Для Мунье Октябрьские дни уничтожили хрупкое равновесие, установленное Учредительным собранием. Когда двор был принужден вернуться в Париж, а король стал удерживаться как узник в своей столице, легислатура, орган общей воли, хранила молчание или безразличие перед требованиями толпы: этот произвол нарушал принципы Революции и подвергал их всевозможным эксцессам.
Вернувшись домой, Мунье столкнулся с дальнейшими разочарованиями. Дофинуазцы не проявили большого рвения в противодействии столице и были слишком привязаны к Национальному собранию, чтобы принять его роспуск (планирование которого Мунье всегда отрицал, несмотря на уверение его врагов об обратном). Даже его друзья считали его план слишком рискованным и, хуже того, неуместным. Кризис почти завершился, и король был слишком слаб, чтобы обойтись без Собрания. Последнее, несомненно, из трусости или из расчёта не могло отстаивать авторитет монархии. Но только оно всё ещё могло восстановить его, принимая во внимание, что призыв к роспуску и мятежу рисковал ускорением коллапса. Судьба Революции будет разыграна в зале Манежа в Париже. Лафайет умолял Мунье вернуться. За этим последовали другие призывы, менее уверенные, но не менее срочные. «Мы не можем творить благо», - писал Вирьё, - «Давайте предотвратим зло.
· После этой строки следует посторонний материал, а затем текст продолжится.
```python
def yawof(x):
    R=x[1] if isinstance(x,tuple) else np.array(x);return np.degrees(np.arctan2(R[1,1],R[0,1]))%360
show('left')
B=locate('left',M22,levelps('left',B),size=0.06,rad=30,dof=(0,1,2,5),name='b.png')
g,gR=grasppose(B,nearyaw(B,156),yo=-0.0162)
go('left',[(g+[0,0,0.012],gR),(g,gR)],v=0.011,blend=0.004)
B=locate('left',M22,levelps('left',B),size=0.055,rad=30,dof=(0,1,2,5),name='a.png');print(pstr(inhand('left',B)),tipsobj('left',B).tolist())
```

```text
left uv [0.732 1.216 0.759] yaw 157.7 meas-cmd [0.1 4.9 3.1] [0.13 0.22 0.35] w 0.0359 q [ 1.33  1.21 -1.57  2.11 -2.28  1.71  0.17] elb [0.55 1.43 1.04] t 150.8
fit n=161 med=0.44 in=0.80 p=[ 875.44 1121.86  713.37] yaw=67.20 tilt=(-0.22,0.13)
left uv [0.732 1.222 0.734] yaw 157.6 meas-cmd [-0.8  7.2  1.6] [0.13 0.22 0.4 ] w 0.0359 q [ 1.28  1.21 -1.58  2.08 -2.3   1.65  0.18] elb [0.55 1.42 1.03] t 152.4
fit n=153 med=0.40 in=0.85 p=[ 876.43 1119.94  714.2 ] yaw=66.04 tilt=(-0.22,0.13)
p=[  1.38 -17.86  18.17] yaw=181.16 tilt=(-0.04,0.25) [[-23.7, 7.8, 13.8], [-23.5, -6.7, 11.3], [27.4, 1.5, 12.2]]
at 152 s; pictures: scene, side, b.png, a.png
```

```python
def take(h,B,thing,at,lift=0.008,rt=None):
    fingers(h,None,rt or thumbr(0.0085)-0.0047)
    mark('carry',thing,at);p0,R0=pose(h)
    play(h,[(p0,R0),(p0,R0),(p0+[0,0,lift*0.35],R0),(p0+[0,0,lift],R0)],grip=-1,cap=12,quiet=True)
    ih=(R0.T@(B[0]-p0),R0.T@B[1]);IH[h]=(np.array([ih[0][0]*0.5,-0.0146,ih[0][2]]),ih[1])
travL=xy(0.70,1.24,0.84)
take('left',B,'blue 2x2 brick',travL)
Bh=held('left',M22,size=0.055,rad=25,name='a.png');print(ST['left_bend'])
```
Мы не можем предотвратить большие беды, давайте сохраним себя от меньших».
Из гордости ли или из проницательности Мунье отверг любую форму компромисса. Проведение дебатов, которые приведут к национализации церковных имуществ (2 ноября), утвердило его в его пессимизме: Революция больше не проистекала из философского принципа или конституционного проекта; она превратилась в политическую страсть, вопрос власти, исход которого никто теперь не мог предсказать.